Nangohns Massey, a member of the Little Traverse Bay Band of Odawa Indians, was killed in her home in November of 2020. She was 21 years-old and has a son, who is now three. Her family has been waiting nearly a year for justice.

“She was such an amazing person, honestly,” says her cousin, Mia Pamp, a member of the Little River Band of Ottawa Indians. “She had an amazing outlook on life. She always looked for the best in people. She was such a friendly person, like a friendly spirit.”

Her story is all too familiar for Native American communities across the nation.

“So many people can relate to that in the indigenous community because so many people have had family members, sisters, friends and cousins, aunts, grandmothers, mothers- everyone has somebody,” says Pamp.

In some counties, Native American women are murdered at rates ten times higher than the national average, according to a . The murder rate of Native and Alaskan/Pacific Islander women is three times higher than non-Hispanic White women.
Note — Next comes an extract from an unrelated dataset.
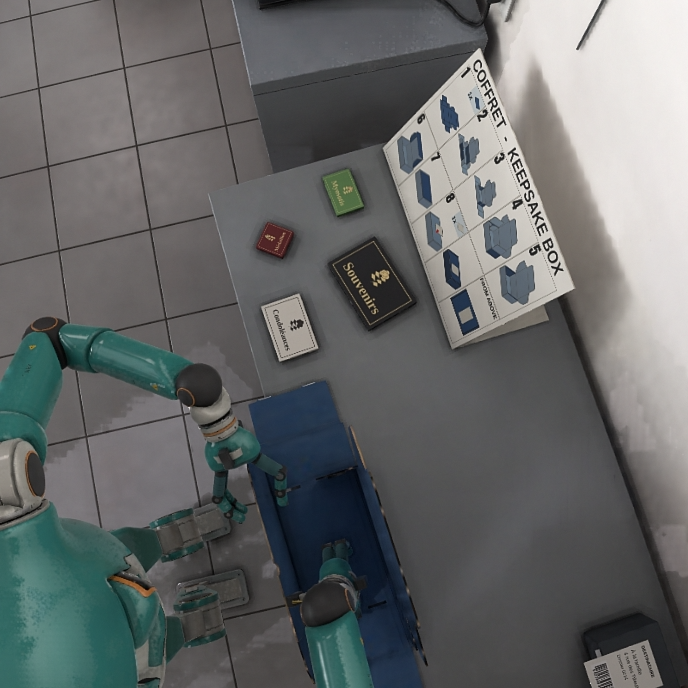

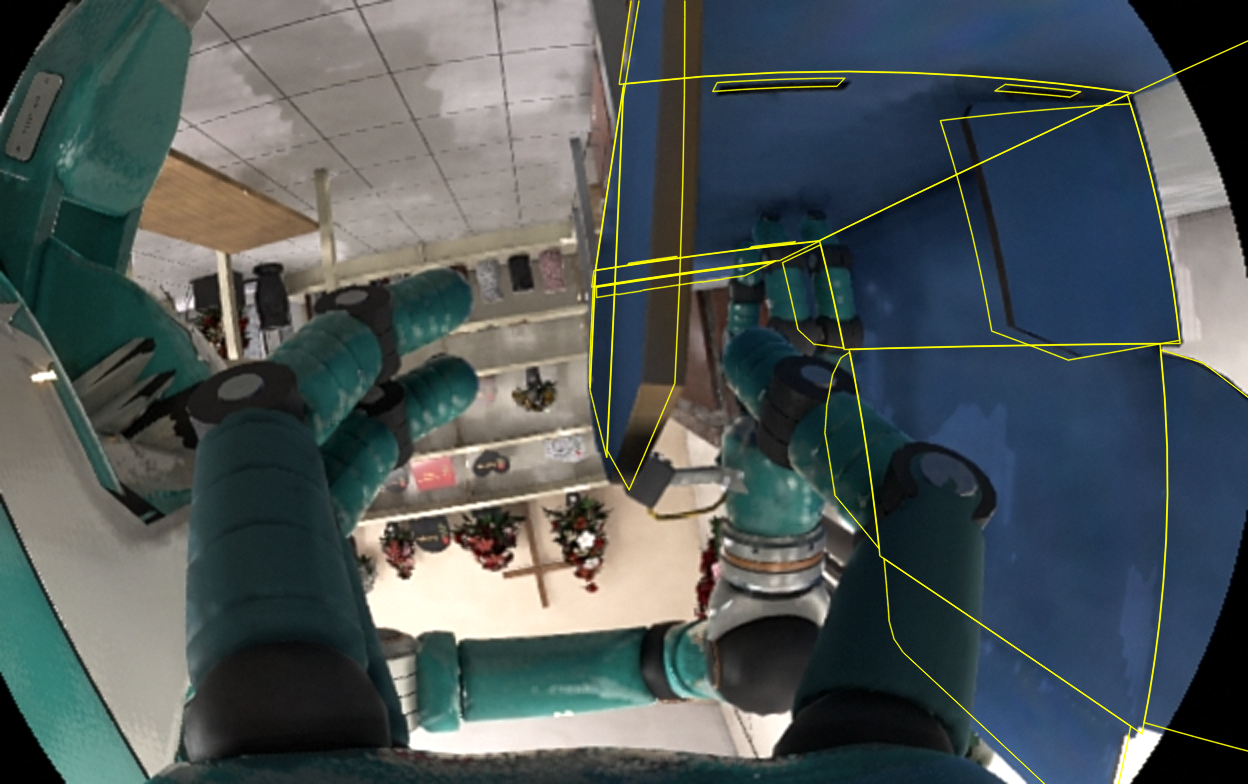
It’s been called an epidemic.

Amid the saga of the Gabby Petito case, people have been calling out for the same attention and resources to be used in solving Missing and Murdered Indigenous Women and Two-Spirit cases.

The hashtag “#findgabbypetito” has been used to raise awareness about the numerous missing people of color across the U.S.
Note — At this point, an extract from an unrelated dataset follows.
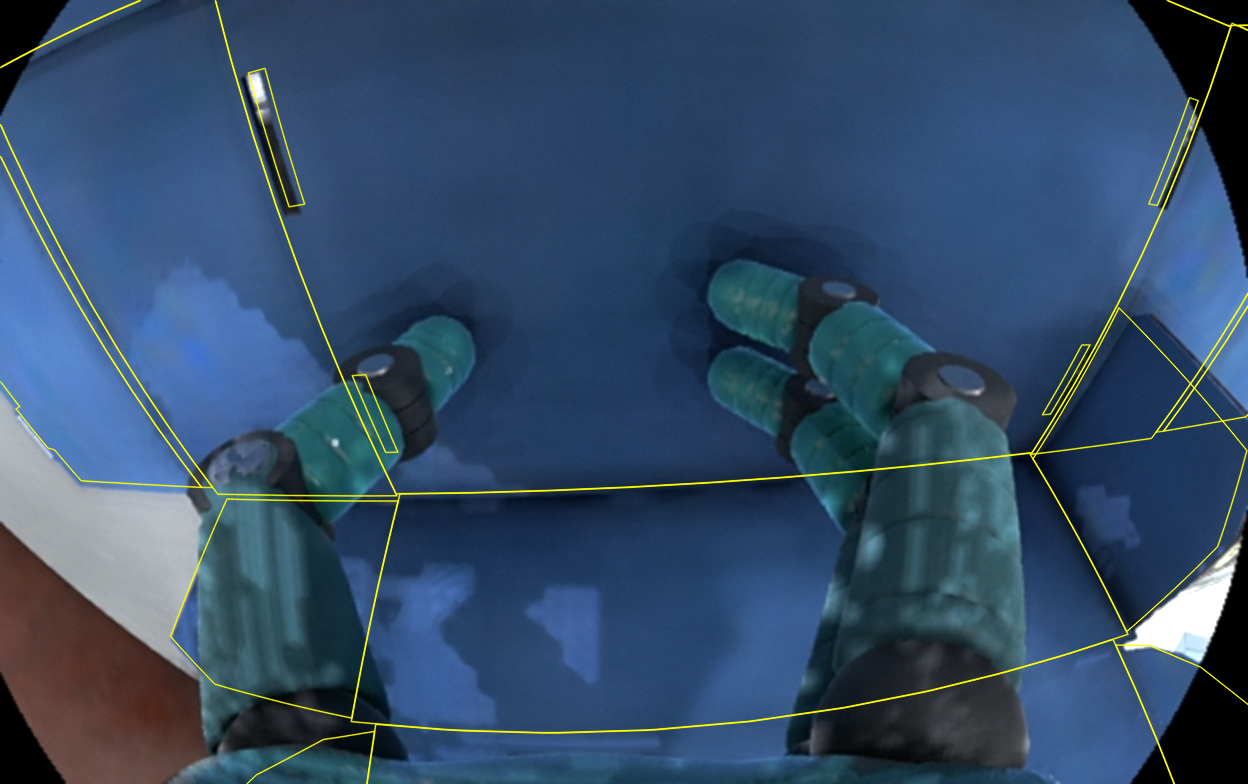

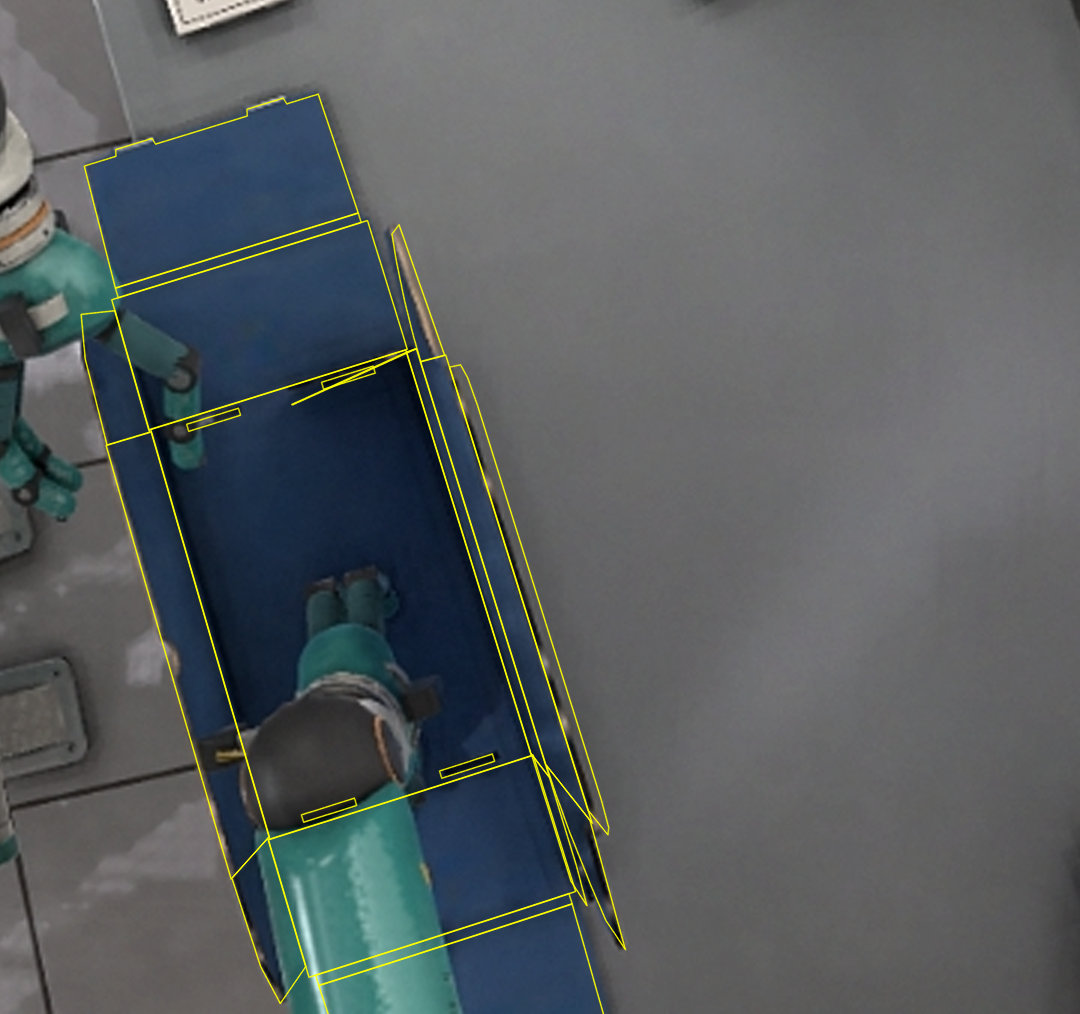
“I feel strongly for Gabby Petito’s family and I hope that they are okay, and my condolences will always be with them,” says Pamp. “But it’s just so unfortunate that there’s not that same energy for the 710 missing [indigenous] in Wyoming, the same state where Gabby Petito went missing in.”

Wyoming’s Missing and Murdered Indigenous People’s Task Force says that 710 people Indigenous people were reported missing in the state over the past decade. Over half of them were female. They make up three percent of the state’s total population. Native American females are murdered at a rate 6.4 percent higher than white females.

The issue isn’t restricted to the West. It happens in Michigan. But everywhere, the statistics and cases are grossly underreported.

Holly T. Bird is an attorney. She is also serving as an Associate Judge for the Nottawaseppi Huron Band of Potawatomi Indians. She has also served as a Chief Judge for the Grand Traverse Band of Ottawa and Chippewa Indians. She says there is a disparity in the investigation, enforcement and prosecution of cases related to indigenous people.

The National Crime Information Center reports, in 2016, 5,712 missing American Indian and Alaska Native women and girls. However, the U.S. Department of Justice’s federal missing persons database, , only logged 116 cases.

“They stopped counting,” Bird says. “There is no accurate database in law enforcement currently to account for all of the missing relatives that we have.”

Bird herself knows 20 people who have gone missing or were murdered. And as a judge, it once took three days to seat a jury for a domestic violence case because everybody had experience with domestic violence and couldn’t be neutral. Four out of five Native American women will experience violence in their lifetime.

“That’s what happens when you have family dysfunction that’s brought on my oppression,” Bird says. “When you have people that have been in boarding schools, beaten and sexually abused. I know that a lot of these issues, people don’t understand. People don’t realize we only just got into resources. You can’t get rid of 500 years of oppression and dysfunction in 20.”

She says that racial bias and a lack of resources is to blame for this epidemic.

“When we see something like the situation with Gabby Petito get blown up in the media and get put out there and a rush of law enforcement agencies from multiple states to try to find her we just go, why didn’t that happen for my sister, my auntie or my niece,” Bird says.

She says we need resources to help and support tribal law enforcement and prosecution agencies, but also outlying communities. Education on racial bias and accountability are also part of solving the epidemic.

“Nangohns Massey, who was related to people here in our area, was murdered,” she says. “We only recently got a charge of murder that was fitting for that fact pattern.”

Several rallies in Detroit and Grand Rapids have been held for Massey and to raise awareness about MMIW cases.

“We’ve been throwing rallies and it’s been primarily her community of people that have showed up,” says Pamp. “We’ve been able to gain somewhat of a presence, but unfortunately she never really did anything like Gabby Petito did…she didn’t really gain much social media presence.”